Though she may be best remembered for these roles, her work ranged from soap opera (Coronation Street) to Shakespeare, and from The Avengers to Wuthering Heights. She was also known in later years as the wife of actor Leslie Phillips, who was over 20 years her senior. The pair fell in love in 1977 while appearing in the same play. Scoular was pregnant at the time, from a previous relationship. Phillips and Scoular moved in together and at the same time cared for Phillips's ex-wife, Penny Bartley, who had been crippled by a stroke – but while they were acting in Australia in 1981, Bartley died in a house fire. Scoular and Phillips married the following year.

Born in London in 1945, Scoular was encouraged to seek a career in acting by her mother's younger sister, the actress Margaret Johnston, and she was only 18 when she won her first television role in the police series No Hiding Place (1963). She studied at the Royal Academy of Dramatic Art, and in 1965 she played Juliet in the Academy's staging of Shakespeare's Romeo and Juliet featuring Clive Francis as her Romeo, a production that was filmed in black and white and shown on television.

She made her big-screen debut in Casino Royale, which was made by a different production company to the other Bond films, and tried unsuccessfully to spoof the genre. Scoular's other Bond film, On Her Majesty's Secret Service, the only film to feature George Lazenby as 007, also met with a poor reception initially, but it is now widely regarded as one of the finest of the series. As cheeky Ruby, she gets to bed Bond after writing her room number in lipstick on his inner thigh.

Between the Bond movies, Scoular was busy in both film and television – she had a small role in Chaplin's last film, the dire A Countess from Hong Kong (1967), and in the same year she played Cathy, the headstrong heroine of Emily Brontë's Wuthering Heights in a TV mini-series which attempted to get the whole novel into four 50-minute episodes. Ian McShane was her Heathcliffe.

She was one of the girls to whom a young man tries to lose his virginity in Here We Go Round the Mulberry Bush (1968), and in Great Catherine (1968), based on Shaw's play about the Empress of Russia, she was the British ambassador's daughter with whom a captain (Peter O'Toole) would rather dally than fulfil his assignment to sexually satisfy Catherine (Jeanne Moreau). She worked with Phillips for the first time in Doctor in Trouble (1969), in which she was cast as the voluptuous young lady whom Doctor Burke (Phillips) chases aboard an ocean liner, having to disguise himself as a female photographer to avoid detection and the wrath of the ship's captain (Robert Morley), whose cousin happens to be his old nemesis, Sir Lancelot Spratt (James Robertson Justice).

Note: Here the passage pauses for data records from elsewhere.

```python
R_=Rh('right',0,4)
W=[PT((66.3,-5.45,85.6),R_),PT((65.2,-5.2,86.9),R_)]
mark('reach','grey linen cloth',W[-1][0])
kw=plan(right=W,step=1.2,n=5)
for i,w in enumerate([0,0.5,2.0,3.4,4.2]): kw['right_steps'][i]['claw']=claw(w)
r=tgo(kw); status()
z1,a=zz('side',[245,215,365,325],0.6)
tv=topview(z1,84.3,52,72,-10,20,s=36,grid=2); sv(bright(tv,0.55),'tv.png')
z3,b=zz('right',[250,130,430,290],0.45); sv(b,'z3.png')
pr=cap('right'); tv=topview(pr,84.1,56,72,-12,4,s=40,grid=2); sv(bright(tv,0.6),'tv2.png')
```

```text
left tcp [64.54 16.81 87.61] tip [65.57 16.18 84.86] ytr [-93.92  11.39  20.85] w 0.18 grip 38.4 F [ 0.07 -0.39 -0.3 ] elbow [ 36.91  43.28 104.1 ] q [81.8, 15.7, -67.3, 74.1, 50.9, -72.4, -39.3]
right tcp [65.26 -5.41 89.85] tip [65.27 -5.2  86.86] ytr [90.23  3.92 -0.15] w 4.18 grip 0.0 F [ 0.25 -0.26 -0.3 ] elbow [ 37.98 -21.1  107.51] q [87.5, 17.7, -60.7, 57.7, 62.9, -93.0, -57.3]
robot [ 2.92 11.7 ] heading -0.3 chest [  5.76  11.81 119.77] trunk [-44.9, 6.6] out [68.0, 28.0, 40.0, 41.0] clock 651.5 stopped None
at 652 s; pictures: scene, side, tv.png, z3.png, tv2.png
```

Scoular also appeared in episodes of The Avengers ("The Super Secret Cypher Snatch"), Coronation Street (as Sue Silcock) and Crown Court, and appeared in several West End plays, including Peter Shaffer's double bill The White Liars and Black Comedy, with Ian McKellen, James Bolam and Liz Fraser at the Lyric Theatre in 1968, and Hamlet with Alan Bates and Celia Johnson at the Cambridge Theatre in 1971. She was part of a marvellous ensemble in Alan Ayckbourn's Absurd Person Singular with Fenella Fielding and Paul Eddington at the Criterion in 1974, and three years later, at the same theatre, she played in Michael Pertwee's comedy Sextet. Though the run was short, Scoular fell in love with the play's star, Phillips, and they soon began living together.

In her last London show, she supported John Mills in Little Liars, which ran for eight months at Wyndham's in 1983, its cast including Connie Booth and Dominic Guard. Later films included the sexploitation comedies Adventures of a Taxi Driver (1976) and Adventures of a Private Eye (1977).

As she grew older, Scoular became the victim of depression and anorexia, but she nevertheless had success as the sexually voracious Lady Agatha Shawcross in the television series You Rang, M'Lord?, a merciless pastiche of Upstairs, Downstairs which ran from 1988 to 1993.

Tom Vallance

Angela Scoular, actress: born London 8 November 1945; married 1982 Leslie Phillips (one son from a previous relationship, four stepchildren); died London 11 April 2011.